Spring 2012 Course Syllabus - Mathematics 3044.001
Course: Mathematics 3044.001.
Course Title: Numerical Analysis II.
Time: TR 12:30-1:50.
Place: BARTNB 205.
Instructor: Seibold, Benjamin.
Instructor Office: 518 Wachman Hall.
Instructor Email: seibold@temple.edu
Instructor Phone: (215) 204 - 1656.
Course Web Page: http://www.math.temple.edu/~seibold/teaching/2012_3044/
Office Hours: T 11:15-12:15 or R 2:00-3:00.
Prerequisites: Math 3043 (0253) with a grade of C- or higher.
Textbook: Brian Bradie, A Friendly Introduction to Numerical Analysis, Pearson Prentice Hall, 2006.
Course Goals: Provide a sound working base in numerical methods, increase ability to apply proper mathematical tools to specific situations, introduce computing technology using MATLAB and apply it to problem solving, increase ability to work independently and formulate problem solving approaches, provide a set of experiences that can be utilized in other courses and beyond the classroom.
Topics Covered: Adaptive quadrature, initial value problems of ordinary differential equations, Runge-Kutta methods, multistep methods, stiff problems, two-point boundary value problems, partial differential equations: Poisson equation, diffusion equation, advection equation.
Course Grading: Homework 30%, Course project 30%, exams 40%; one midterm exam and one final exam. A(100-92), A-(91-90), B+(89-88), B(87-82), B-(81-80), C+(79-78), C(77-72), C-(71-70), D+(69-68), D(67-62), D-(61-60), F(below 60).
Exam Dates: Final exam: 05/03/2012; Midterm: TBD.
Attendance Policy: Attendance is required.
Any student who has a need for accommodation based on the impact of a disability should contact me privately to discuss the specific situation as soon as possible. Contact Disability Resources and Services at (215) 204-1280, 100 Ritter Annex, to coordinate reasonable accommodations for students with documented disabilities.
Freedom to teach and freedom to learn are inseparable facets of academic freedom. The University has adopted a policy on Student and Faculty Academic Rights and Responsibilities (Policy # 03.70.02) which can be accessed here.
Students will be charged for a course unless a withdrawal form is processed by a registration office of the University by the Drop/Add deadline date given below. For this semester, the crucial dates are as follows:
- The first day of classes is Tuesday, January 17.
- The last day to drop/add (tuition refund available) is Monday, January 30.
- Spring recess is the week of Sunday, March 4.
- The last day to withdraw (no refund) is Monday, March 20.
- The last day of classes is Monday, April 30.

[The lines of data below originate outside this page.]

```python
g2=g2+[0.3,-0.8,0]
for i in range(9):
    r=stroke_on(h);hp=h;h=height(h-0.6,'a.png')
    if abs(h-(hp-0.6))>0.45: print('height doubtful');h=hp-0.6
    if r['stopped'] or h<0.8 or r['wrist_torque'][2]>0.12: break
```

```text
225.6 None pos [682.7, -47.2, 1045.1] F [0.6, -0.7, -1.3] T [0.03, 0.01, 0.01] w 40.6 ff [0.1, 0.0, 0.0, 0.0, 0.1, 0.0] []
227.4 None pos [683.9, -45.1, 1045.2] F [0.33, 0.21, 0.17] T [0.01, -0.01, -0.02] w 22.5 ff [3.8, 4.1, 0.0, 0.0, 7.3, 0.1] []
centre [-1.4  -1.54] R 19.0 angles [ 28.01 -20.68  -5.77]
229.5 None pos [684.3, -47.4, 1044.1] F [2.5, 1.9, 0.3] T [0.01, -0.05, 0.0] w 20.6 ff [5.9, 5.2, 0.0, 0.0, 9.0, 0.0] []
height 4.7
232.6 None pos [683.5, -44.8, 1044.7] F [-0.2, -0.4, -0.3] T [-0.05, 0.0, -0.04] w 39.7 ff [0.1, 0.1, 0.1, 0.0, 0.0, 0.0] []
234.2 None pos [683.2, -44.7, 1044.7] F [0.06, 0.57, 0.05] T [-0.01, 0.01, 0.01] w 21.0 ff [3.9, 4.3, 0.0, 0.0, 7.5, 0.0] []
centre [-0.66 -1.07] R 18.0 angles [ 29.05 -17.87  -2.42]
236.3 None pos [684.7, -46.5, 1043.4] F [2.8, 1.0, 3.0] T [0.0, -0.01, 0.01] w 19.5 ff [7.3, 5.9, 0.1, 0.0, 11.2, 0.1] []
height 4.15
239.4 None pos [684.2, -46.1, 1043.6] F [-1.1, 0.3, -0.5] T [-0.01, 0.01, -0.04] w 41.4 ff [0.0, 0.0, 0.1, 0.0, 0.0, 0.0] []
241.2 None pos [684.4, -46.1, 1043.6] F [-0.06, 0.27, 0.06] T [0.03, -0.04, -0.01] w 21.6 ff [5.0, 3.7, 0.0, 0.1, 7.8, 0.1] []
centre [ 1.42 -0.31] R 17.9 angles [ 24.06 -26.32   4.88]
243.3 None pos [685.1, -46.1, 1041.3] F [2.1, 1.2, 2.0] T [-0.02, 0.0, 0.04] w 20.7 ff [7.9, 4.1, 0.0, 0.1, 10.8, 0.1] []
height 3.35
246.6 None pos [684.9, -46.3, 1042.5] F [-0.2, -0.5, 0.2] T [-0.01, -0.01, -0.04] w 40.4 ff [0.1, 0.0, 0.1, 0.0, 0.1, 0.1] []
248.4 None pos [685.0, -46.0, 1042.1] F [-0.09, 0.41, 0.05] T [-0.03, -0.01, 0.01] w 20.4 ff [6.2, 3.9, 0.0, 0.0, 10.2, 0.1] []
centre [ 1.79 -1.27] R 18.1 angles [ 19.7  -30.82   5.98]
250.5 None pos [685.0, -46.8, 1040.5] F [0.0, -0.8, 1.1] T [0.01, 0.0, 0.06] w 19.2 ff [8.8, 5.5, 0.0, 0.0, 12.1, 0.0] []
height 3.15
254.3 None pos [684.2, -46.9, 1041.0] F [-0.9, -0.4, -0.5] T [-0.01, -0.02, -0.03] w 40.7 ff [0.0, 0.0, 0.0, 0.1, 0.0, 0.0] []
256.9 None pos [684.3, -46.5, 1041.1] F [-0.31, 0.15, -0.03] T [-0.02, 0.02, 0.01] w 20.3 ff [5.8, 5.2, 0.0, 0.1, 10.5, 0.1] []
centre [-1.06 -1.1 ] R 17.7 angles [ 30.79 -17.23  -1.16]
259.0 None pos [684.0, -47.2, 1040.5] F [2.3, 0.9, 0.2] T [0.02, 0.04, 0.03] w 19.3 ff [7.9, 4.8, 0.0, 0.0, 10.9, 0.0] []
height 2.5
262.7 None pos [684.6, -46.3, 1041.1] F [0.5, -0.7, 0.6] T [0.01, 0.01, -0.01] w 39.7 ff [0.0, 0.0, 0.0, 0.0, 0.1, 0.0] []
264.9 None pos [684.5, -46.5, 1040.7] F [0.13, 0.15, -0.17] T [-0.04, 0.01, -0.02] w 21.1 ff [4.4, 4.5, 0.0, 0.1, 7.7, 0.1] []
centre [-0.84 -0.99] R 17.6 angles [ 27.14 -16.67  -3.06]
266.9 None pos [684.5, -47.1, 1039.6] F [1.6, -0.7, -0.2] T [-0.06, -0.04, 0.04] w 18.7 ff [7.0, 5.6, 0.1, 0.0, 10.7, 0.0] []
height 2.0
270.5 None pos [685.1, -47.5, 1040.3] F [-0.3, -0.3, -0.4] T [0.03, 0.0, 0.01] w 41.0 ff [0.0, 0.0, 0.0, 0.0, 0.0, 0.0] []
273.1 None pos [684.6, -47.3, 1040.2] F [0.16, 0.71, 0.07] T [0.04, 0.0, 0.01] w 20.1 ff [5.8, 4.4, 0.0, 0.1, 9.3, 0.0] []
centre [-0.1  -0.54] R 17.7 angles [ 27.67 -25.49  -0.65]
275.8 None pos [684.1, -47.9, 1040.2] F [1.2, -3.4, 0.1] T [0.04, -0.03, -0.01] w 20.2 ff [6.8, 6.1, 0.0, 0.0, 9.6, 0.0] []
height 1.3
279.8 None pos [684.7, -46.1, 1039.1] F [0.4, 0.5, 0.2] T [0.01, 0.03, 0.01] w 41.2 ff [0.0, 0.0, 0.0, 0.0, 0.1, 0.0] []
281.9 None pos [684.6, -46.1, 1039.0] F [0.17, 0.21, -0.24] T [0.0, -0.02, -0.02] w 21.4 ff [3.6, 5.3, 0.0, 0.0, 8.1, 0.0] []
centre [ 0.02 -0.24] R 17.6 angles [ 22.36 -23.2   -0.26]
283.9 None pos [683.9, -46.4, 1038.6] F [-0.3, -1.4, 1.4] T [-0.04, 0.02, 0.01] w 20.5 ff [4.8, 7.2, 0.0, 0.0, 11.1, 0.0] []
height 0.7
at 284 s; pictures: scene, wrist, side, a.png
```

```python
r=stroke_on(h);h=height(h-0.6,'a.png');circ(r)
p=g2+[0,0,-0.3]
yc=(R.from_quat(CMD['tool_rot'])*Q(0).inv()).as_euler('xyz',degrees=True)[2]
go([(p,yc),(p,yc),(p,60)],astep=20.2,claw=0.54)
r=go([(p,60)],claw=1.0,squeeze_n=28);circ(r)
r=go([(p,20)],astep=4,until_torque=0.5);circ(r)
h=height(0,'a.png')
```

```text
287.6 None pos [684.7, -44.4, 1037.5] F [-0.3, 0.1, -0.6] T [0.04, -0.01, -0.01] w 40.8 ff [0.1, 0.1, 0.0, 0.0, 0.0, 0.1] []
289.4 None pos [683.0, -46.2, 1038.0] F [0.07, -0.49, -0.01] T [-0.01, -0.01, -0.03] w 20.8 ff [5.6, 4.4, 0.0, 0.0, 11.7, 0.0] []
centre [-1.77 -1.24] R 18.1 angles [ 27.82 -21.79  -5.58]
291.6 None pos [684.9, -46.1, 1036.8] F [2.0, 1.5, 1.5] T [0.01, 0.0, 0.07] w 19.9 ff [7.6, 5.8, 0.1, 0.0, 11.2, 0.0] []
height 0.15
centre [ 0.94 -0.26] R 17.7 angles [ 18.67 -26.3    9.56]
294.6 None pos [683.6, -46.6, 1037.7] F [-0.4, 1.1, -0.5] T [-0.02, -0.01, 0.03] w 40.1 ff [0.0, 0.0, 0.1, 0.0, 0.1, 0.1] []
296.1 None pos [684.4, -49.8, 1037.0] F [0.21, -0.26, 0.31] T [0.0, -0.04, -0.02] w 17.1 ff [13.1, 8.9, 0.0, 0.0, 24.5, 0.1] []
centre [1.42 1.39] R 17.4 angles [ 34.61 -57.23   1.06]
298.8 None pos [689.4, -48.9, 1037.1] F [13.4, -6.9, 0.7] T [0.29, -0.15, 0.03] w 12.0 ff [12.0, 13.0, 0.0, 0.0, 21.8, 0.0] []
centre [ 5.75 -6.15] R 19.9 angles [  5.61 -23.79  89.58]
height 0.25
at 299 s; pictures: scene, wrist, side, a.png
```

During the first two weeks of the fall or spring semester or summer sessions, students may withdraw from a course with no record of the class appearing on the transcript. In weeks three through nine of the fall or spring semester, or during weeks three and four of summer sessions, the student may withdraw with the advisor's permission. The course will be recorded on the transcript with the instructor's notation of "W," indicating that the student withdrew. After week nine of the fall or spring semester, or week four of summer sessions, students may not withdraw from courses. No student may withdraw from more than five courses during the duration of his/her studies to earn a bachelor's degree. A student may not withdraw from the same course more than once. Students who miss the final exam and do not make alternative arrangements before the grades are turned in will be graded F.
The grade I (an "incomplete") is reserved for extreme circumstances. It is necessary to have completed almost all of the course with a passing average and to file an incomplete contract specifying what is left for you to do. To be eligible for an I grade you need a good reason and you should have missed not more than 25% of the first nine weeks of classes. If approved by the Mathematics Department chair and the CST Dean's office, the incomplete contract must include a default grade that will be used in case the I grade is not resolved within 12 months.